Purpose-built rental pro formas under pressure

Purpose-built rental pro formas under pressure

Housing market fundamentals hold institutional investors firm
Friday, August 13, 2021
By Barbara Carss

Already tight margins in purpose-built rental pro formas have become even more precarious during the COVID-19 pandemic. Developers are now facing escalating material costs, supply chain disruptions, labour shortages and — perhaps most surprisingly from a demand perspective — climbing vacancies and falling rental rates that were not contemplated 18 months ago. Even so, market analysts report that strong fundamentals continue to draw investors to the sector.

“There’s just an insatiable demand amongst institutional capital to be in the multifamily space, to have a higher allocation to multifamily space than they have traditionally had, and to own really good product,” Paul Morassutti, CBRE Canada’s vice chair, valuation and advisory services, observed during a recent webinar examining Canadian commercial real estate dynamics. “Buying brand new apartment buildings, certainly at scale, is virtually impossible so there’s now this desire to create product. If the initial returns are skinny, I don’t think they care because, down the road, they will own the type of assets that they’d like to own.”

Proponents with shallower resources and/or shorter horizons for investment returns have a tougher business case. Citing a recent report from the consulting firm, Finnegan Marshall, which found that construction costs rose by 53 per cent over the past five years, Morassutti estimated that additional increases in development charges, contributions procured through Section 37 of Ontario’s Planning Act and spiking land prices have actually pushed up costs by as much as 75 per cent since 2016. Typically, developers need about a 3 per cent gain in revenue to balance out a 10 per cent jump in costs.

“On the condo side, revenue has also increased, so the condo industry has been able to absorb a lot of these costs and continue forward,” Morassutti acknowledged. “The pressure has been most acute on the purpose-built rental side and that’s because, even pre-pandemic, the returns for that type of development were very skinny. You have a combination of construction costs going up and revenues not moving so it is really making a lot of these pro formas difficult to pencil out.”

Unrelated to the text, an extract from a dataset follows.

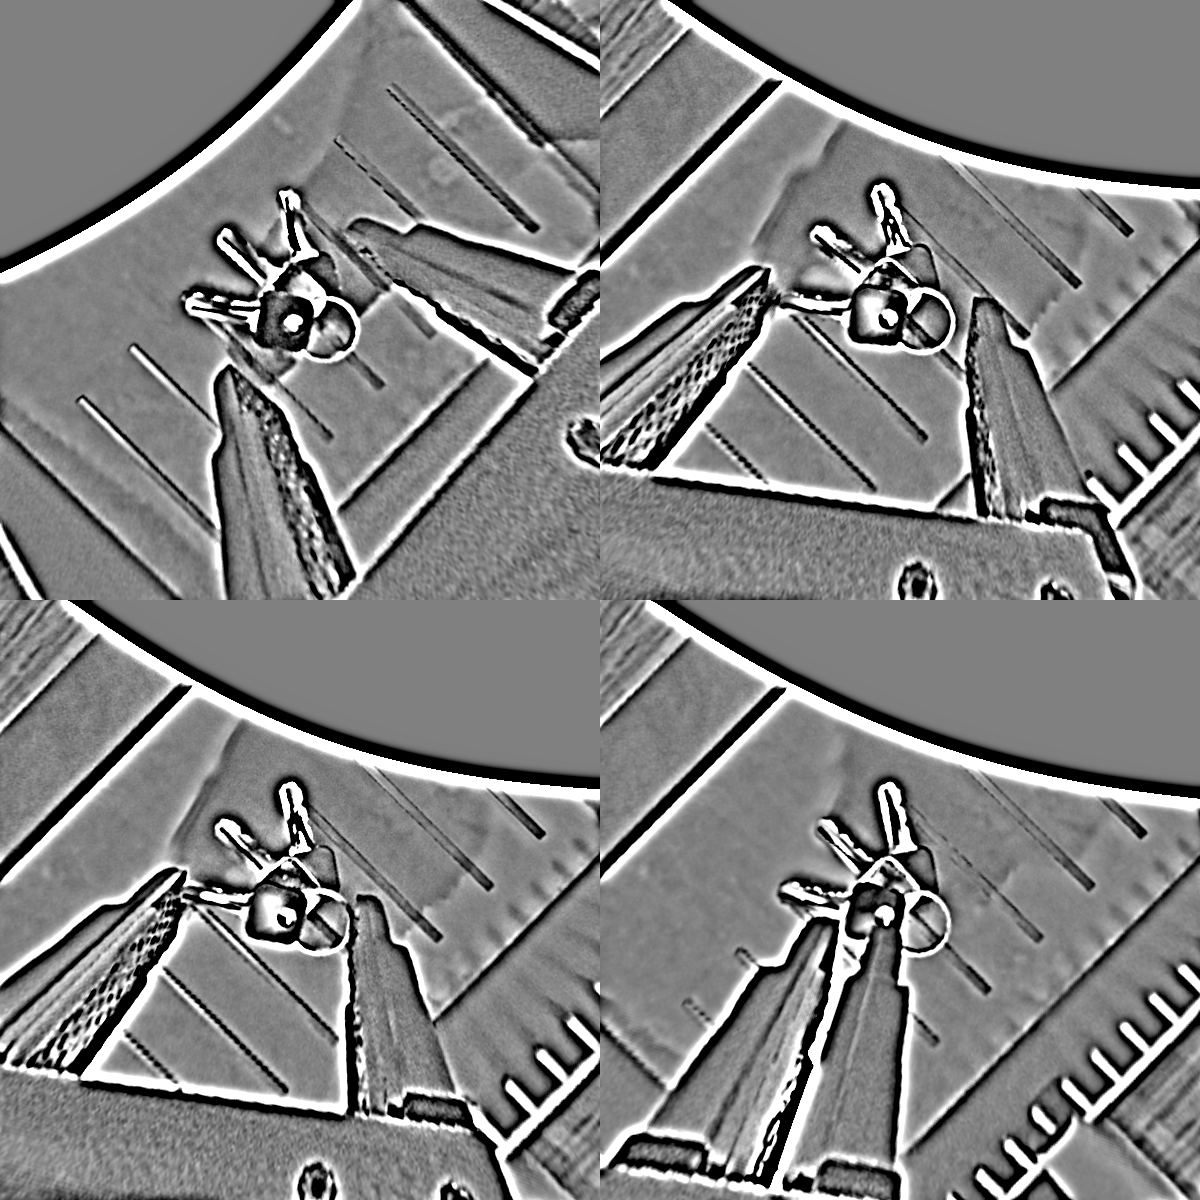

Rental revenue slippage is expected to be short-lived once COVID-18 wanes, and is already climbing back up from pandemic lows. A return to pre-pandemic immigration levels and the resumption of on-campus post-secondary learning should bolster demand for rental accommodation relatively soon. Looking farther into the future, homeownership affordability barriers are likely to keep a growing portion of urban dwellers in rental accommodations.

Morassutti also speculates that many of today’s asset-rich homeowners will feed an uptick in demand for purpose-built projects that offer secure tenure. In particular, he points to a largely uncounted but presumed significant cohort of near-retirees who have inadequate savings for the future.

“I think a lot of those households will cash out of their houses and move into rental product, and they’re not going to move into a 400-square-foot condo with an owner who can evict them at any time,” he submitted.

Meanwhile, Benjamin Tal, deputy chief economist with CIBC World Markets, theorized that the base of prospective renters and owners has been undercounted and that upwards of 165,000 potential permanent residents weren’t identified as new arrivals during the course of the pandemic. That includes about 150,000 international students who became automatically eligible to stay in Canada after their visas expired and 16,000 to 17,000 repatriated citizens who returned from Hong Kong.

“Demographically speaking, we are doing better than advertised,” Tal said.

Flight to the suburbs, or even farther afield, is likewise projected to abate as urbanites are again immersed in the lifestyle that drew them downtown in the first place.

“The cities are back,” Tal asserted. “The premium of living in a city when the city is shut down is zero. When you open back up, the premium is all of a sudden much more significant.”

On that theme, Morassutti concurred that only a dramatic upward spike in interest rates is likely to quell the housing markets in cities like Toronto and Vancouver. “We have a finite supply of single-family houses and we have increasing demand every year. That is a fundamental supply-demand imbalance that is not going to go away,” he stressed.

That’s all factored into investors’ outlook and willingness to contemplate less favourable purpose-built rental pro formas.

“When you speak to most of the capital that’s moving into that space, they will tell you that you can’t look at those developments as a one-off development with a going-in yield that’s going to be a homerun,” Morassutti recounted. “They are executing on the strategy, not necessarily the individual deal. I think they all feel confident that they are creating brand new rental product in a sector that they all want to be in. Ten years from now, 15 years from now, they will own great quality product with rents that will have grown, and they’ll be in a very good space.”

Barbara Carss is the editor-in-chief of Canadian Property Management.